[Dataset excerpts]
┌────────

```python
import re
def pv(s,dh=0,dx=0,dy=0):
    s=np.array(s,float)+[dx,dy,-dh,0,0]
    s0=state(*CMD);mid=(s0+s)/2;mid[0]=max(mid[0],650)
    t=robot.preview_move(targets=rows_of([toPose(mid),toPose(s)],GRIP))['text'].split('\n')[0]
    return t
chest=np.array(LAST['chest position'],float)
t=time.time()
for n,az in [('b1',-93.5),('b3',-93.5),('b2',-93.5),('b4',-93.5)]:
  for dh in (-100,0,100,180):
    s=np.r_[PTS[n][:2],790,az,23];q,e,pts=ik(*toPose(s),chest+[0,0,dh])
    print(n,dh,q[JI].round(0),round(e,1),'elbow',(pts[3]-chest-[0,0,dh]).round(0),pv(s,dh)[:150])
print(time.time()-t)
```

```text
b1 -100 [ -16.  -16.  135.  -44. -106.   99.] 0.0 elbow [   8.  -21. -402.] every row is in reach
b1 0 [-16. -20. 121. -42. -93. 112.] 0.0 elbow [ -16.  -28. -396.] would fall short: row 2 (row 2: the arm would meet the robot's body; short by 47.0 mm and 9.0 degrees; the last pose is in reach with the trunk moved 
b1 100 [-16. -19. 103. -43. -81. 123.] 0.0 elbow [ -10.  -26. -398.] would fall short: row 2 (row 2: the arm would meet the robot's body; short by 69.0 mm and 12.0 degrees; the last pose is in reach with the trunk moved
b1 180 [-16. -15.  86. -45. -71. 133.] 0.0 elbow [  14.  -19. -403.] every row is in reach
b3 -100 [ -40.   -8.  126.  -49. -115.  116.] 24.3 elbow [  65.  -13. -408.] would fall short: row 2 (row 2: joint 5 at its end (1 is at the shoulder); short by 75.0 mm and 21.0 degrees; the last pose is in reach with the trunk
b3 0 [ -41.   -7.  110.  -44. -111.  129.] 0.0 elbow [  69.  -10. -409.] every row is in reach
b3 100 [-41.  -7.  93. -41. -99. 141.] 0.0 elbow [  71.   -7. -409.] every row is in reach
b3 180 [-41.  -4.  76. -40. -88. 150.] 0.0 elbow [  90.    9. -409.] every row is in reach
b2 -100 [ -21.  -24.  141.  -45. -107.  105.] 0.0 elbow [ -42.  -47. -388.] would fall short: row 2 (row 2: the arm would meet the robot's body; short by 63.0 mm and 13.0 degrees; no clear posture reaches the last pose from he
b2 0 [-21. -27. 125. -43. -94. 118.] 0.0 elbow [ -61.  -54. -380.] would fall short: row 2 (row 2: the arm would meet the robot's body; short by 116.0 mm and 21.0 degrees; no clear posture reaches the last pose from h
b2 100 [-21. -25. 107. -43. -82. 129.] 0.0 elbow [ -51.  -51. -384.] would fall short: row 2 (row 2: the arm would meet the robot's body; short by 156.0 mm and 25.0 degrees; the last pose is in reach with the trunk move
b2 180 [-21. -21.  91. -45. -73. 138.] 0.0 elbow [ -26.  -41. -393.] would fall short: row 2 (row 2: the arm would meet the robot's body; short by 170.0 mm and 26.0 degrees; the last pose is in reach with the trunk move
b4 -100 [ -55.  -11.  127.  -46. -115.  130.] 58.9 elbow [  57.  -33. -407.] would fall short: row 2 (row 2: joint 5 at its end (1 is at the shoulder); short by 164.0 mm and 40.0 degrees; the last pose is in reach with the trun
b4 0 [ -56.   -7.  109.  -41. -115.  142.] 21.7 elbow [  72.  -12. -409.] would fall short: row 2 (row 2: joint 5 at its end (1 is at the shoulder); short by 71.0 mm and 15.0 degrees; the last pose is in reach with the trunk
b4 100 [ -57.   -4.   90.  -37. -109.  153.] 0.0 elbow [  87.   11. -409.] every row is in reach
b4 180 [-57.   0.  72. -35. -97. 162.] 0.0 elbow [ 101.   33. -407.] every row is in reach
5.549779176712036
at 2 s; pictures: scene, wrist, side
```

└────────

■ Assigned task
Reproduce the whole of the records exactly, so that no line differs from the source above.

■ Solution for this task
```python
import re
def pv(s,dh=0,dx=0,dy=0):
    s=np.array(s,float)+[dx,dy,-dh,0,0]
    s0=state(*CMD);mid=(s0+s)/2;mid[0]=max(mid[0],650)
    t=robot.preview_move(targets=rows_of([toPose(mid),toPose(s)],GRIP))['text'].split('\n')[0]
    return t
chest=np.array(LAST['chest position'],float)
t=time.time()
for n,az in [('b1',-93.5),('b3',-93.5),('b2',-93.5),('b4',-93.5)]:
  for dh in (-100,0,100,180):
    s=np.r_[PTS[n][:2],790,az,23];q,e,pts=ik(*toPose(s),chest+[0,0,dh])
    print(n,dh,q[JI].round(0),round(e,1),'elbow',(pts[3]-chest-[0,0,dh]).round(0),pv(s,dh)[:150])
print(time.time()-t)
```

```text
b1 -100 [ -16.  -16.  135.  -44. -106.   99.] 0.0 elbow [   8.  -21. -402.] every row is in reach
b1 0 [-16. -20. 121. -42. -93. 112.] 0.0 elbow [ -16.  -28. -396.] would fall short: row 2 (row 2: the arm would meet the robot's body; short by 47.0 mm and 9.0 degrees; the last pose is in reach with the trunk moved 
b1 100 [-16. -19. 103. -43. -81. 123.] 0.0 elbow [ -10.  -26. -398.] would fall short: row 2 (row 2: the arm would meet the robot's body; short by 69.0 mm and 12.0 degrees; the last pose is in reach with the trunk moved
b1 180 [-16. -15.  86. -45. -71. 133.] 0.0 elbow [  14.  -19. -403.] every row is in reach
b3 -100 [ -40.   -8.  126.  -49. -115.  116.] 24.3 elbow [  65.  -13. -408.] would fall short: row 2 (row 2: joint 5 at its end (1 is at the shoulder); short by 75.0 mm and 21.0 degrees; the last pose is in reach with the trunk
b3 0 [ -41.   -7.  110.  -44. -111.  129.] 0.0 elbow [  69.  -10. -409.] every row is in reach
b3 100 [-41.  -7.  93. -41. -99. 141.] 0.0 elbow [  71.   -7. -409.] every row is in reach
b3 180 [-41.  -4.  76. -40. -88. 150.] 0.0 elbow [  90.    9. -409.] every row is in reach
b2 -100 [ -21.  -24.  141.  -45. -107.  105.] 0.0 elbow [ -42.  -47. -388.] would fall short: row 2 (row 2: the arm would meet the robot's body; short by 63.0 mm and 13.0 degrees; no clear posture reaches the last pose from he
b2 0 [-21. -27. 125. -43. -94. 118.] 0.0 elbow [ -61.  -54. -380.] would fall short: row 2 (row 2: the arm would meet the robot's body; short by 116.0 mm and 21.0 degrees; no clear posture reaches the last pose from h
b2 100 [-21. -25. 107. -43. -82. 129.] 0.0 elbow [ -51.  -51. -384.] would fall short: row 2 (row 2: the arm would meet the robot's body; short by 156.0 mm and 25.0 degrees; the last pose is in reach with the trunk move
b2 180 [-21. -21.  91. -45. -73. 138.] 0.0 elbow [ -26.  -41. -393.] would fall short: row 2 (row 2: the arm would meet the robot's body; short by 170.0 mm and 26.0 degrees; the last pose is in reach with the trunk move
b4 -100 [ -55.  -11.  127.  -46. -115.  130.] 58.9 elbow [  57.  -33. -407.] would fall short: row 2 (row 2: joint 5 at its end (1 is at the shoulder); short by 164.0 mm and 40.0 degrees; the last pose is in reach with the trun
b4 0 [ -56.   -7.  109.  -41. -115.  142.] 21.7 elbow [  72.  -12. -409.] would fall short: row 2 (row 2: joint 5 at its end (1 is at the shoulder); short by 71.0 mm and 15.0 degrees; the last pose is in reach with the trunk
b4 100 [ -57.   -4.   90.  -37. -109.  153.] 0.0 elbow [  87.   11. -409.] every row is in reach
b4 180 [-57.   0.  72. -35. -97. 162.] 0.0 elbow [ 101.   33. -407.] every row is in reach
5.549779176712036
at 2 s; pictures: scene, wrist, side
```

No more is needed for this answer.